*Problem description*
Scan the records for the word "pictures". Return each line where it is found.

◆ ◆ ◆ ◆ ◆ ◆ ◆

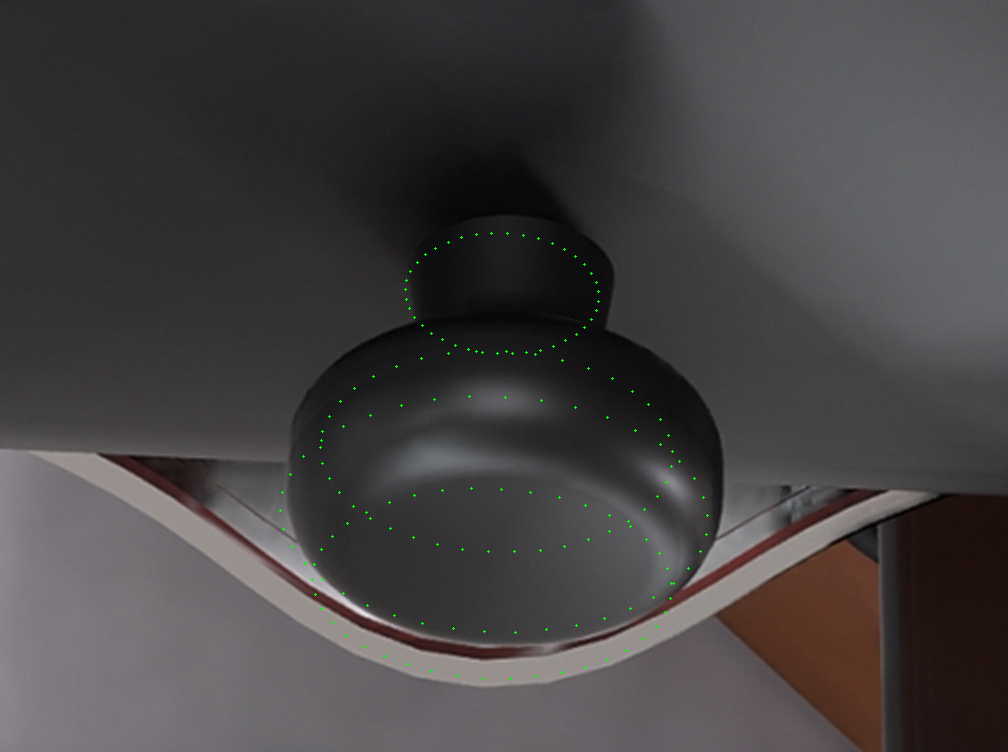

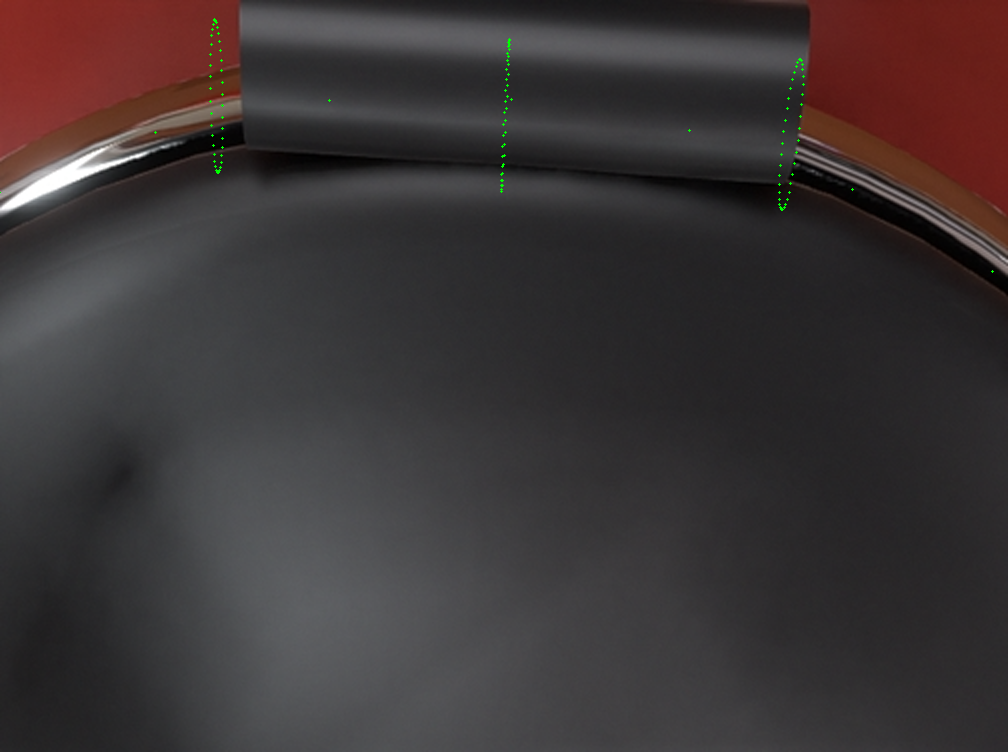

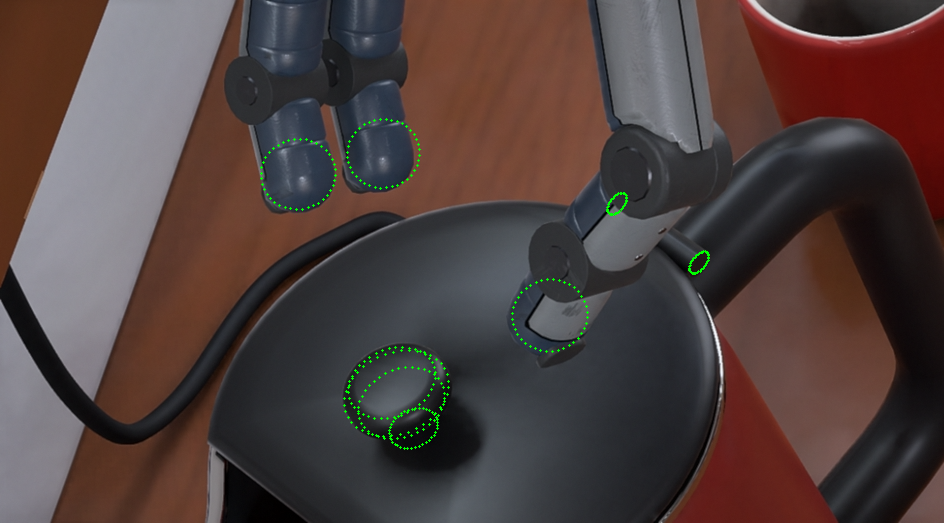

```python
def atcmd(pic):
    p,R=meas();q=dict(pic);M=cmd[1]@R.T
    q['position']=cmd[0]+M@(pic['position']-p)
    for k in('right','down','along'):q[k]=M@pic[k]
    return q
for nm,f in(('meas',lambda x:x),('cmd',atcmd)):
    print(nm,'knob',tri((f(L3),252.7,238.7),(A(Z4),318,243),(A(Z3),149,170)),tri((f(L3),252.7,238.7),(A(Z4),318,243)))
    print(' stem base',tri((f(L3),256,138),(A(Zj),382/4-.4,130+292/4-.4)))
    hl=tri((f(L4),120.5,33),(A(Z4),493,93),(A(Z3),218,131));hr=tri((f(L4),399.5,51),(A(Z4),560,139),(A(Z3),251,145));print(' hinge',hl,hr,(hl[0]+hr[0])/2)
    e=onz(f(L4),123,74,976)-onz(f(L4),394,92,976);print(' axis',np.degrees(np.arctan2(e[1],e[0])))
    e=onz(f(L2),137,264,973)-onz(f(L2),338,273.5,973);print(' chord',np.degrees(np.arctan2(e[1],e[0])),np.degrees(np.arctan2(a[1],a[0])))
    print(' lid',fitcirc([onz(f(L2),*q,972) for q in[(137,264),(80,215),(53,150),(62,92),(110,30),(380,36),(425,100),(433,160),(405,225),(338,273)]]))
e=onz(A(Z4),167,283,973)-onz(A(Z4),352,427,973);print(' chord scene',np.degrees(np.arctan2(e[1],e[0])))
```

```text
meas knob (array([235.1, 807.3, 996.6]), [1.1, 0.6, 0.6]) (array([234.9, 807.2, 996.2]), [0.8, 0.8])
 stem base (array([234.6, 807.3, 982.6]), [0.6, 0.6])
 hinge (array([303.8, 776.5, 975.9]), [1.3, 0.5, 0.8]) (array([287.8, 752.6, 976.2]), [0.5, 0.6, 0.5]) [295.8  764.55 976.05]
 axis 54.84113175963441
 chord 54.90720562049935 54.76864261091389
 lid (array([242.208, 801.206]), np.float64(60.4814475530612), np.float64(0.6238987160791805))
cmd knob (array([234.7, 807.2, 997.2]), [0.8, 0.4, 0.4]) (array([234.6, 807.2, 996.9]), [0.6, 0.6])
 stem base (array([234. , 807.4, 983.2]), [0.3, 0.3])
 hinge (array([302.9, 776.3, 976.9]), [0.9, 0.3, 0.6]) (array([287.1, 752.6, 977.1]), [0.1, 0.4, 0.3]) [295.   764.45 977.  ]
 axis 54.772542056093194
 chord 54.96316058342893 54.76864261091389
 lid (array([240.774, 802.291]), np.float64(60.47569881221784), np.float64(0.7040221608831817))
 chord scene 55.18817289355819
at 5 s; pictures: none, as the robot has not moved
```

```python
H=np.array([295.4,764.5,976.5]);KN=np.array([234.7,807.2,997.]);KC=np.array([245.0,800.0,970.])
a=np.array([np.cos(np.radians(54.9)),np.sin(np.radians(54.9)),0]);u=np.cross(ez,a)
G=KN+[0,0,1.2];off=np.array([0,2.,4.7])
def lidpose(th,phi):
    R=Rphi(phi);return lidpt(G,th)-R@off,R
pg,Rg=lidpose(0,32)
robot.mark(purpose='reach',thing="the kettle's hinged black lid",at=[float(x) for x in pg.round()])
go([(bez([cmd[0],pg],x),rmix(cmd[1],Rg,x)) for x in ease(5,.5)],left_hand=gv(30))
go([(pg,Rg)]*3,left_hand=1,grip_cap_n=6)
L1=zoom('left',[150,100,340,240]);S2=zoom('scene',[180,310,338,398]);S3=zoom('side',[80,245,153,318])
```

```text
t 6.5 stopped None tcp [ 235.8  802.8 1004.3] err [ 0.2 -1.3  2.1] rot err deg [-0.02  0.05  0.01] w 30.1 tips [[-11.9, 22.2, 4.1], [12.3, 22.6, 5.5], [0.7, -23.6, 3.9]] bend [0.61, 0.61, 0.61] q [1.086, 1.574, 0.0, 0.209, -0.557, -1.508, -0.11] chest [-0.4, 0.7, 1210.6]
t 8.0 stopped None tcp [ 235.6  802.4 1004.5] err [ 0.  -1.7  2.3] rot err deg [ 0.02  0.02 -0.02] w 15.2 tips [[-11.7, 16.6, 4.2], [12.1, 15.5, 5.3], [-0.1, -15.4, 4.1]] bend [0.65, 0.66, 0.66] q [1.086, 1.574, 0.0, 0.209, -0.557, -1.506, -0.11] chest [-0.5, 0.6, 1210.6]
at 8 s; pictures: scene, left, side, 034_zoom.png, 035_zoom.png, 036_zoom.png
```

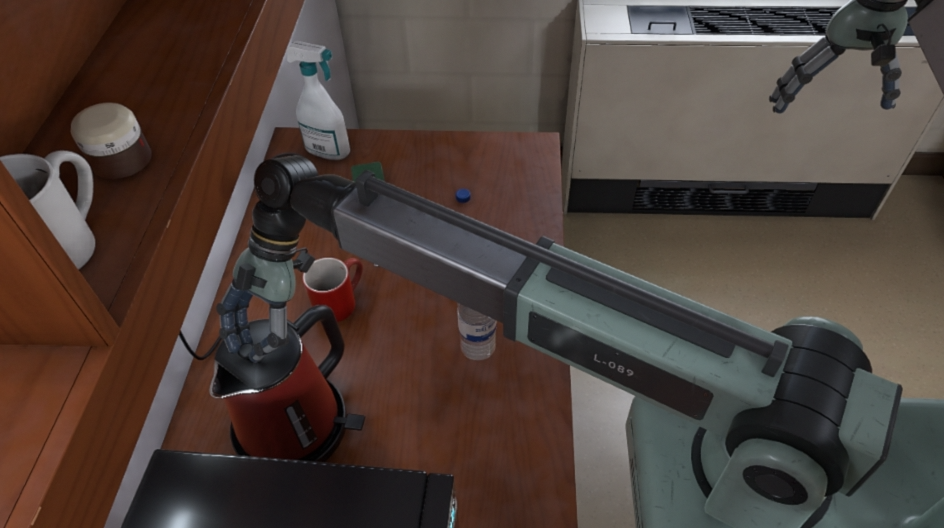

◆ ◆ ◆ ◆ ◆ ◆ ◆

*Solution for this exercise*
at 5 s; pictures: none, as the robot has not moved
at 8 s; pictures: scene, left, side, 034_zoom.png, 035_zoom.png, 036_zoom.png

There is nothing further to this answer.